DR: I wish there was a simple answer to your question — just so that I could stop wondering about it in my life too. Having experienced some of the same things that you appear to have gone through, I can tell you some things that I’ve found helpful, and hope that they work for you too. Like you correctly said, one of the biggest costs of bullying and harassment is a loss of confidence. So, to address that, I think you can start with being more forgiving of yourself. I think the reason confidence becomes one of the casualties of bullying is because somewhere deep within us, we blame ourselves for getting picked on, and not being able to protect ourselves. And I think forgiveness can go hand-in-hand with acceptance also. To be honest, both of these can take a long time and are also challenging — but I do think it’s definitely worth it.

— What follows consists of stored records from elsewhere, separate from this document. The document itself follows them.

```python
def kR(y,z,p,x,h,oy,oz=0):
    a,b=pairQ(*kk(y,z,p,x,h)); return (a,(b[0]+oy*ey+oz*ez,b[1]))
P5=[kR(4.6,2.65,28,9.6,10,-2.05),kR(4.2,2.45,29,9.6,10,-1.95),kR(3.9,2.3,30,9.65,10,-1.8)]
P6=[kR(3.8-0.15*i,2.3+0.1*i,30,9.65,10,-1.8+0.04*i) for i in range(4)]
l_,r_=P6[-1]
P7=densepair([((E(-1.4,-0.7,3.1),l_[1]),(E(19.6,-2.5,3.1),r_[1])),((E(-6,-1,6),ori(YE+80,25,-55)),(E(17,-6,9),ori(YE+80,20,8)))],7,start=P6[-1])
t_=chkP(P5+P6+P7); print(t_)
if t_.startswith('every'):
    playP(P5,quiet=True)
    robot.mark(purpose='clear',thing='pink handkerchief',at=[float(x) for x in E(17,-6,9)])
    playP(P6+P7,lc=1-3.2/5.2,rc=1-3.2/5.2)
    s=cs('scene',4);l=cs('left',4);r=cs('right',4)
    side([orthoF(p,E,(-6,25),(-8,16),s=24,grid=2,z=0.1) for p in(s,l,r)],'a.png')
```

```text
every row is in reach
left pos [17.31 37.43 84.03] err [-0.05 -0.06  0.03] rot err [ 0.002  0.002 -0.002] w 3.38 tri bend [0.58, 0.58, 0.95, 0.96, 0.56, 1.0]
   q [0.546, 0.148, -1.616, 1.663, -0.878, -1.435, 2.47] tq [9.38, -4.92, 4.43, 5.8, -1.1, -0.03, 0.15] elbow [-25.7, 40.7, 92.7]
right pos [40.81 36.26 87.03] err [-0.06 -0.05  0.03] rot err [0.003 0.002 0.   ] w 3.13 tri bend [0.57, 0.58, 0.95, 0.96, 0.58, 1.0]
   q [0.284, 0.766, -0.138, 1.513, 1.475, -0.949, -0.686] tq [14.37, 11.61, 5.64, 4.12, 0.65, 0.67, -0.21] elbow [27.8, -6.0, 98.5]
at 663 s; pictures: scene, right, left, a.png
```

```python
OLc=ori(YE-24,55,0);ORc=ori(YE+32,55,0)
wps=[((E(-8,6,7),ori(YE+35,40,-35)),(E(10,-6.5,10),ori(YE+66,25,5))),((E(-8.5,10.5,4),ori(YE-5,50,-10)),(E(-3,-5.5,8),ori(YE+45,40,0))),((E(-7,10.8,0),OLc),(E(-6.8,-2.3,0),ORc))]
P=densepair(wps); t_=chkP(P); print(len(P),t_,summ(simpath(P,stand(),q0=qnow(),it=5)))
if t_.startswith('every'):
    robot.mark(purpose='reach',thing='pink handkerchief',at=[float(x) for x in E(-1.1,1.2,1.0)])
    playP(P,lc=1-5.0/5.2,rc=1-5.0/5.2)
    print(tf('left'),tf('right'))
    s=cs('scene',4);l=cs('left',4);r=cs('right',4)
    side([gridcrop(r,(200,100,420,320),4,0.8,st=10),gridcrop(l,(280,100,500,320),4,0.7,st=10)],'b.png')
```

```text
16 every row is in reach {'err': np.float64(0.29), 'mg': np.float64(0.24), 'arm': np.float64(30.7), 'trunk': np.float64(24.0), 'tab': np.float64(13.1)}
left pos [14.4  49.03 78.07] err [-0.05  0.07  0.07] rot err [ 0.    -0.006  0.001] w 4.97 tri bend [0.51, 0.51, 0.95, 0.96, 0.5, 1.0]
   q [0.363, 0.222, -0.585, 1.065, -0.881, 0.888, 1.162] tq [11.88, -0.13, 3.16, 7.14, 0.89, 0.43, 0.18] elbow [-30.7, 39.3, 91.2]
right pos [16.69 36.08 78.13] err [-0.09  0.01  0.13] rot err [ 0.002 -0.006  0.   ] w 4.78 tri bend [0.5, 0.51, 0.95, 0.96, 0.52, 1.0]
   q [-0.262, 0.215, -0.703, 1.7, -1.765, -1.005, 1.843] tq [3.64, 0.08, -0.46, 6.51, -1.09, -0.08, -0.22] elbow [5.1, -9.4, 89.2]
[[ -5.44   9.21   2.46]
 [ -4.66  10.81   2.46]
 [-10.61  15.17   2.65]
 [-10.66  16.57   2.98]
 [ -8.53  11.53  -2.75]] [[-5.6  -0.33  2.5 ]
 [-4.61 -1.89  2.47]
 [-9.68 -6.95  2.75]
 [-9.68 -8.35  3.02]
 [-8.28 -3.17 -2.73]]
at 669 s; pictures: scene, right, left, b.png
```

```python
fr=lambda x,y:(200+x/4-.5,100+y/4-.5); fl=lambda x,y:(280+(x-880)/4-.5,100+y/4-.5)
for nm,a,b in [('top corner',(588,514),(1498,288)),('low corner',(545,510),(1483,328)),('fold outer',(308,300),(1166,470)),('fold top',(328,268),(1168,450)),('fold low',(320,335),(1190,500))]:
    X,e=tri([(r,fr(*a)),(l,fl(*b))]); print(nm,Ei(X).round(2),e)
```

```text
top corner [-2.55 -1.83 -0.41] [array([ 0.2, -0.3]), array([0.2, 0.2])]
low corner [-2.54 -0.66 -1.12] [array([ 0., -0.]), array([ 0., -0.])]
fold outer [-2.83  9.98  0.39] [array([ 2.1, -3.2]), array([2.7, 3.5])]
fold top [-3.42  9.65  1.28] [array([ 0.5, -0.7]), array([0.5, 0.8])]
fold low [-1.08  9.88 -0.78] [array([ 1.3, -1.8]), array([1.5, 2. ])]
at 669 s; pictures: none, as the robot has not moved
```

Also, if it’s the opinions of the bullies and harassers that continue to linger at the back of your mind, it might help to look at it like this: they were not trying to give you their honest, unbiased opinions; they were driven by a motivation to get a kick out of bullying/harassing you to feel better about themselves. And do you want to trust the opinions of someone, who needs to put others down just so they can feel better about themselves? I hope this helps. Good luck!
AS: I feel terrible that you’ve gone through all this trauma and harassment, and first off, I just want to send you virtual hugs and high-fives, to tell you that you’re powerful and you will get through this! There’s nothing we can do to undo the past, but we can control the amount of hold it has over us. You clearly had a horrible experience at a toxic workplace, and to put it truly in the past, maybe you need to try re-writing that experience? Maybe just freelance for a bit, and be your own boss. Alternatively, don’t hold back from applying to new places, but be super selective based on company culture and ethics — that might help you find a place where you feel nurtured and supported. But work is obviously not everything, so even in your personal life, maybe there are some new experiences you could channel to bring back your confidence. For instance, maybe you could join a mentoring group for young adults who face the same issues as you did? That might help you look back at how much stronger you are now, and your experience may help someone else. Or perhaps, a virtual support group for those trying to overcome childhood bullying? It might be a nice place to engage with people that understand what you’ve been through. Reduce time with your family if they seem to pull you down, and surround yourself only with people that build you up. I don’t know you well (obviously) but from the way you’ve worded this woe, I want to guess that your older, more confident self is right there, just slightly under the surface. In your own words, you said you know you can channelize that confidence — and I think that self-belief is a great place to start.